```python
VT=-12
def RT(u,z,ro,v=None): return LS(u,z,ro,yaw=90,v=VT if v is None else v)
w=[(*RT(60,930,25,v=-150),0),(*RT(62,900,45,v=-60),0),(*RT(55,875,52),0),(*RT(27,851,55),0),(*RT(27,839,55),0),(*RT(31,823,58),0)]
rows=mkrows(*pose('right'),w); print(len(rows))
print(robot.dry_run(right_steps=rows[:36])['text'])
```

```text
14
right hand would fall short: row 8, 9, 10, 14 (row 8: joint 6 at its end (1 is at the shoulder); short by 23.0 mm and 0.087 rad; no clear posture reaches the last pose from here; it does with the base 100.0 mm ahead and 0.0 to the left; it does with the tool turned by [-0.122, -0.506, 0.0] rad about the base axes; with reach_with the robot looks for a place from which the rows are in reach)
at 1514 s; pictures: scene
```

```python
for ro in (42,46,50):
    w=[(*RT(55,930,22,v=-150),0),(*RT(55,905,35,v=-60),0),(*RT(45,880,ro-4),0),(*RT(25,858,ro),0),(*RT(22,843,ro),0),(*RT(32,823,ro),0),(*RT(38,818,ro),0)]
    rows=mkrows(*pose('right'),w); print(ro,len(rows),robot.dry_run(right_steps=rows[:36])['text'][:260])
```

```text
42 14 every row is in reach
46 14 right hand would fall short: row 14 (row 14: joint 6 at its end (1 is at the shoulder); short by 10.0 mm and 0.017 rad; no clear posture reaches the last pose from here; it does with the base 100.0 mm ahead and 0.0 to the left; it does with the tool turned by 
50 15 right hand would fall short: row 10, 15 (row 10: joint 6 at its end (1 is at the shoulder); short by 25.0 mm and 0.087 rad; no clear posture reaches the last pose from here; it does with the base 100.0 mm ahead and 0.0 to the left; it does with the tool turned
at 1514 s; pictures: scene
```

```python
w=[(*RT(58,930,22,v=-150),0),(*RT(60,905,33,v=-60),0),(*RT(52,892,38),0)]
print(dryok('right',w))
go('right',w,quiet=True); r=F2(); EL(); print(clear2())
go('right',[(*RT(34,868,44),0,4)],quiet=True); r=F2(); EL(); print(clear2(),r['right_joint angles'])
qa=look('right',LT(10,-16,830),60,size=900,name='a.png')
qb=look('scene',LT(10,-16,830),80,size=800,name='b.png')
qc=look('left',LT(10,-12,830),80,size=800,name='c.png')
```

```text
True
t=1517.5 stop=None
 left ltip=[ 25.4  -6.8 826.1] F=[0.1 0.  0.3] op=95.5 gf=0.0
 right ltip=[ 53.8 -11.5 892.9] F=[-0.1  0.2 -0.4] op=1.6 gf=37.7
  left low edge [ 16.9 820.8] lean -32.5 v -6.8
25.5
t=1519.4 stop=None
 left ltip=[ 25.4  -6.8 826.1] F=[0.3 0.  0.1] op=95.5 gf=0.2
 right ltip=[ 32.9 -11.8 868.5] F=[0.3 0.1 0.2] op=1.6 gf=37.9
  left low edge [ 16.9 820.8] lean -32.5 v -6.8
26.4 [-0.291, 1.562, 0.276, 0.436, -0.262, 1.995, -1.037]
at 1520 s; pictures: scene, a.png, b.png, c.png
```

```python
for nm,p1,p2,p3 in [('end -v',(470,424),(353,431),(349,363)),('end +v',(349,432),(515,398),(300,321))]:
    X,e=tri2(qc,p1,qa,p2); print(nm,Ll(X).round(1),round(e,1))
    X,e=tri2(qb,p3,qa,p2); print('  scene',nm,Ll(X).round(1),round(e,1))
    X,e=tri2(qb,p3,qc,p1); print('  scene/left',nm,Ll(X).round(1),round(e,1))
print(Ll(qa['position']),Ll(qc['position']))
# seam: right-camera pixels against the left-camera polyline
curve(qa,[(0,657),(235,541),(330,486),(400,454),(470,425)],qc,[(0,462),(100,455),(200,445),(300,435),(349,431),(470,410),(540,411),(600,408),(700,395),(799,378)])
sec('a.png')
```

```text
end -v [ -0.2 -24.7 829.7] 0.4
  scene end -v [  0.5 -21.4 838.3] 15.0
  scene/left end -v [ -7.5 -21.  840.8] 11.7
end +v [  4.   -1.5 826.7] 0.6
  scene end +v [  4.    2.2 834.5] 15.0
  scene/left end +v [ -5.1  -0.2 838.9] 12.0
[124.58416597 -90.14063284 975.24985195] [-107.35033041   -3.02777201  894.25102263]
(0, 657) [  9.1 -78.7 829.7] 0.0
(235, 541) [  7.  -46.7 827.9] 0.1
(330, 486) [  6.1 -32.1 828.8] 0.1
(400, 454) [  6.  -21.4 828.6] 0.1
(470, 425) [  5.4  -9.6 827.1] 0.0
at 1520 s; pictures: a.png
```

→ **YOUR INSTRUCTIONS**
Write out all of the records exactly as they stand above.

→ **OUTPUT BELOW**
```python
VT=-12
def RT(u,z,ro,v=None): return LS(u,z,ro,yaw=90,v=VT if v is None else v)
w=[(*RT(60,930,25,v=-150),0),(*RT(62,900,45,v=-60),0),(*RT(55,875,52),0),(*RT(27,851,55),0),(*RT(27,839,55),0),(*RT(31,823,58),0)]
rows=mkrows(*pose('right'),w); print(len(rows))
print(robot.dry_run(right_steps=rows[:36])['text'])
```

```text
14
right hand would fall short: row 8, 9, 10, 14 (row 8: joint 6 at its end (1 is at the shoulder); short by 23.0 mm and 0.087 rad; no clear posture reaches the last pose from here; it does with the base 100.0 mm ahead and 0.0 to the left; it does with the tool turned by [-0.122, -0.506, 0.0] rad about the base axes; with reach_with the robot looks for a place from which the rows are in reach)
at 1514 s; pictures: scene
```

```python
for ro in (42,46,50):
    w=[(*RT(55,930,22,v=-150),0),(*RT(55,905,35,v=-60),0),(*RT(45,880,ro-4),0),(*RT(25,858,ro),0),(*RT(22,843,ro),0),(*RT(32,823,ro),0),(*RT(38,818,ro),0)]
    rows=mkrows(*pose('right'),w); print(ro,len(rows),robot.dry_run(right_steps=rows[:36])['text'][:260])
```

```text
42 14 every row is in reach
46 14 right hand would fall short: row 14 (row 14: joint 6 at its end (1 is at the shoulder); short by 10.0 mm and 0.017 rad; no clear posture reaches the last pose from here; it does with the base 100.0 mm ahead and 0.0 to the left; it does with the tool turned by 
50 15 right hand would fall short: row 10, 15 (row 10: joint 6 at its end (1 is at the shoulder); short by 25.0 mm and 0.087 rad; no clear posture reaches the last pose from here; it does with the base 100.0 mm ahead and 0.0 to the left; it does with the tool turned
at 1514 s; pictures: scene
```

```python
w=[(*RT(58,930,22,v=-150),0),(*RT(60,905,33,v=-60),0),(*RT(52,892,38),0)]
print(dryok('right',w))
go('right',w,quiet=True); r=F2(); EL(); print(clear2())
go('right',[(*RT(34,868,44),0,4)],quiet=True); r=F2(); EL(); print(clear2(),r['right_joint angles'])
qa=look('right',LT(10,-16,830),60,size=900,name='a.png')
qb=look('scene',LT(10,-16,830),80,size=800,name='b.png')
qc=look('left',LT(10,-12,830),80,size=800,name='c.png')
```

```text
True
t=1517.5 stop=None
 left ltip=[ 25.4  -6.8 826.1] F=[0.1 0.  0.3] op=95.5 gf=0.0
 right ltip=[ 53.8 -11.5 892.9] F=[-0.1  0.2 -0.4] op=1.6 gf=37.7
  left low edge [ 16.9 820.8] lean -32.5 v -6.8
25.5
t=1519.4 stop=None
 left ltip=[ 25.4  -6.8 826.1] F=[0.3 0.  0.1] op=95.5 gf=0.2
 right ltip=[ 32.9 -11.8 868.5] F=[0.3 0.1 0.2] op=1.6 gf=37.9
  left low edge [ 16.9 820.8] lean -32.5 v -6.8
26.4 [-0.291, 1.562, 0.276, 0.436, -0.262, 1.995, -1.037]
at 1520 s; pictures: scene, a.png, b.png, c.png
```

```python
for nm,p1,p2,p3 in [('end -v',(470,424),(353,431),(349,363)),('end +v',(349,432),(515,398),(300,321))]:
    X,e=tri2(qc,p1,qa,p2); print(nm,Ll(X).round(1),round(e,1))
    X,e=tri2(qb,p3,qa,p2); print('  scene',nm,Ll(X).round(1),round(e,1))
    X,e=tri2(qb,p3,qc,p1); print('  scene/left',nm,Ll(X).round(1),round(e,1))
print(Ll(qa['position']),Ll(qc['position']))
# seam: right-camera pixels against the left-camera polyline
curve(qa,[(0,657),(235,541),(330,486),(400,454),(470,425)],qc,[(0,462),(100,455),(200,445),(300,435),(349,431),(470,410),(540,411),(600,408),(700,395),(799,378)])
sec('a.png')
```

```text
end -v [ -0.2 -24.7 829.7] 0.4
  scene end -v [  0.5 -21.4 838.3] 15.0
  scene/left end -v [ -7.5 -21.  840.8] 11.7
end +v [  4.   -1.5 826.7] 0.6
  scene end +v [  4.    2.2 834.5] 15.0
  scene/left end +v [ -5.1  -0.2 838.9] 12.0
[124.58416597 -90.14063284 975.24985195] [-107.35033041   -3.02777201  894.25102263]
(0, 657) [  9.1 -78.7 829.7] 0.0
(235, 541) [  7.  -46.7 827.9] 0.1
(330, 486) [  6.1 -32.1 828.8] 0.1
(400, 454) [  6.  -21.4 828.6] 0.1
(470, 425) [  5.4  -9.6 827.1] 0.0
at 1520 s; pictures: a.png
```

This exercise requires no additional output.